Por lo visto, sus padres son unos trabajadores incansables como muchos colombianos que han existido a lo largo de la historia, que pasaron por ella dejando tan solo un simple nombre que el tiempo borrará, quizás ya en la tercera generación. Jossell Antonio, es un ángel que no alcanzó a crecer sufriendo el bullying al interior de los colegios, sus ojos no le permitieron observar a largo plazo, las largas filas para reclamar los medicamentos en esas E.P.S., infames , ni las reclamaciones explosivas que tienen algunos adultos en las empresas de servicios domiciliarios, por aquello del aumento desconsiderado en los recibos mensuales, tampoco ver a su padre hastiado, hasta la coronilla con tanta injusticia social, e incluso renegando por un comparendo en medio de una pandemia de miseria y olvido, no vivirá las correrías para coger un bus de Transmetro y sentir ese fogaje corporal extremo, que expelen los cuerpos de las personas en una hora pico. Jamás podrá experimentar como las ilusiones de su niñez son tan solo sueños despiertos que se van dilucidando ante una sociedad de espaldas a los más necesitados, no crecerá viendo el engaño pusilánime y permanente, de la dirigencia política del país, ladina, vil y engañosa que condena a su propia generación y las estirpes venideras.

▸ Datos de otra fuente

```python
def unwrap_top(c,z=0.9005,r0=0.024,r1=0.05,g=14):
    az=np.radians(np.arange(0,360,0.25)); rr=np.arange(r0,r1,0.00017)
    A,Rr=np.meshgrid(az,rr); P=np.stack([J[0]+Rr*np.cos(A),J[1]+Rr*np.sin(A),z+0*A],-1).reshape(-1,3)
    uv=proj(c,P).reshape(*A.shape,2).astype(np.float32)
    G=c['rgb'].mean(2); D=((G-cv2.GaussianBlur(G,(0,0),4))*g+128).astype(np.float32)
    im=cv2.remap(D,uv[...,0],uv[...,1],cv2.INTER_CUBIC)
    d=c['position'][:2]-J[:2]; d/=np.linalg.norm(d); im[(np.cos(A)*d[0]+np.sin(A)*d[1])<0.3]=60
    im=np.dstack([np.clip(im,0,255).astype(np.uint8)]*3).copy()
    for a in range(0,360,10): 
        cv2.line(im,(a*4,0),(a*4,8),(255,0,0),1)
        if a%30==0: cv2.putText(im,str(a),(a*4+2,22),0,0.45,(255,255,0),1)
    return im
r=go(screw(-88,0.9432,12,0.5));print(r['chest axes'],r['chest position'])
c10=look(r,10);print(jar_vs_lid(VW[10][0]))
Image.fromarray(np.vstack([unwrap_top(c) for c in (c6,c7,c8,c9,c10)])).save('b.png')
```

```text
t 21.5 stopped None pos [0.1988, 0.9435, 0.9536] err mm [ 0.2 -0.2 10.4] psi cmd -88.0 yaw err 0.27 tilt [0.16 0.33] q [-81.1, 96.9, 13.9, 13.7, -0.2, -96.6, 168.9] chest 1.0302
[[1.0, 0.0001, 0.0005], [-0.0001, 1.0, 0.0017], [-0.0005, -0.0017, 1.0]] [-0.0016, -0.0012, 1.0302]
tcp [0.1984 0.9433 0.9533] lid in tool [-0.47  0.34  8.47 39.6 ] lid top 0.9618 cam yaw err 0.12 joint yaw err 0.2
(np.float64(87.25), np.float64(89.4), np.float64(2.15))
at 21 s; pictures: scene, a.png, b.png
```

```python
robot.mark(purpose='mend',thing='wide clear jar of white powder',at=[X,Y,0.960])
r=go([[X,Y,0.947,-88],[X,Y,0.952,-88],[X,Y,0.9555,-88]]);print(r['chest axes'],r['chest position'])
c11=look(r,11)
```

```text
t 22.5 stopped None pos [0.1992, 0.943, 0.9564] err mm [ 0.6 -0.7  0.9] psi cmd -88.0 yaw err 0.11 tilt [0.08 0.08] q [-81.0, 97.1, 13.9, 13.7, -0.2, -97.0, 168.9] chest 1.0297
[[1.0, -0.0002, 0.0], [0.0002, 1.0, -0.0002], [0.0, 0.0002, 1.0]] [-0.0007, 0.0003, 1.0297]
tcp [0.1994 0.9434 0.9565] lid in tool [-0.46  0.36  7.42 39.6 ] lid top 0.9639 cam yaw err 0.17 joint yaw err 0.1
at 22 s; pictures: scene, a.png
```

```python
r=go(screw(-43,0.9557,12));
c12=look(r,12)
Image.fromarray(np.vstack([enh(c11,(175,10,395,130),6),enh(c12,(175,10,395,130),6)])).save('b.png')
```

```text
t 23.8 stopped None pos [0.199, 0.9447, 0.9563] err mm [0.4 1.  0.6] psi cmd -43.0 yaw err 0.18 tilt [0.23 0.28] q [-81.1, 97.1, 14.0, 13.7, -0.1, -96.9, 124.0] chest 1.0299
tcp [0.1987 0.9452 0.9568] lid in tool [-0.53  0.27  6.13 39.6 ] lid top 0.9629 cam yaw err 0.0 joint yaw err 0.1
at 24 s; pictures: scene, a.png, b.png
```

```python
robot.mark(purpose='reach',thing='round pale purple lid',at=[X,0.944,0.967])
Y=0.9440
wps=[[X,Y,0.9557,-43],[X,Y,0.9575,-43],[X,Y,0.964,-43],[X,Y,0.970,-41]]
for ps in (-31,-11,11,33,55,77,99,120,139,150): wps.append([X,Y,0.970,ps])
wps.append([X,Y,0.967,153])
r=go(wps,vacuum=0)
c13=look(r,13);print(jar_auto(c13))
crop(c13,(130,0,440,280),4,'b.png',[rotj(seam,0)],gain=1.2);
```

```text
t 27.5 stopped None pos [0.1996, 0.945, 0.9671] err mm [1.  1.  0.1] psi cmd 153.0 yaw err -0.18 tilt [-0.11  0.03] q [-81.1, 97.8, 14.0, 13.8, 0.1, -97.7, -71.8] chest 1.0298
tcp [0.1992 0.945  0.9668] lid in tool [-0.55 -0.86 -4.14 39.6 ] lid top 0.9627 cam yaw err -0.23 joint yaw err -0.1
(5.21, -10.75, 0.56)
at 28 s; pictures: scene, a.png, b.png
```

¡Ese ángel de Dios!, no alcanzó a percibir que quizás el amor, esa palabra agraciada de cuatro letras, es la condición más recóndita de la naturaleza humana, que tan solo se percibe en algunas especies animales, y que podemos lograr asimilar, y por qué no relacionar, con la pasión inexpugnable que siente la madre hacia su hijo. No vivirá además la amarga experiencia de un atraco para quitarle sus pertenecías, un celular, o en el peor de los casos su propia vida, no será contaminado, es decir, una presa más útil de los medios masivos de comunicación, que nos han conminado en una sociedad de riesgo que avanza con pasos agigantados hacia un destino ya escrito. En fin, Jossell seguirá siendo un ángel para todos, quizás un ángel de largas y fuertes alas, que viaja en todas las direcciones, de un lado para otro, cuidando incautos, atendiendo las peticiones de los mortales, salvando vidas de la perversidad material. ¿Qué nos queda a nosotros mezquinos del amor y la fraternidad?, egoístas de corazones intranquilos.

Vivir en esta sociedad simple de risas a cuesta, con la esperanza ya hereditaria, eterna y férrea, que el santo de nuestra devoción se baje de su pedestal, y nos arregle o en el mejor de los casos nos redireccione la historia, a la que le hemos dado la espalda, y nos hemos rehusado a enfrentar.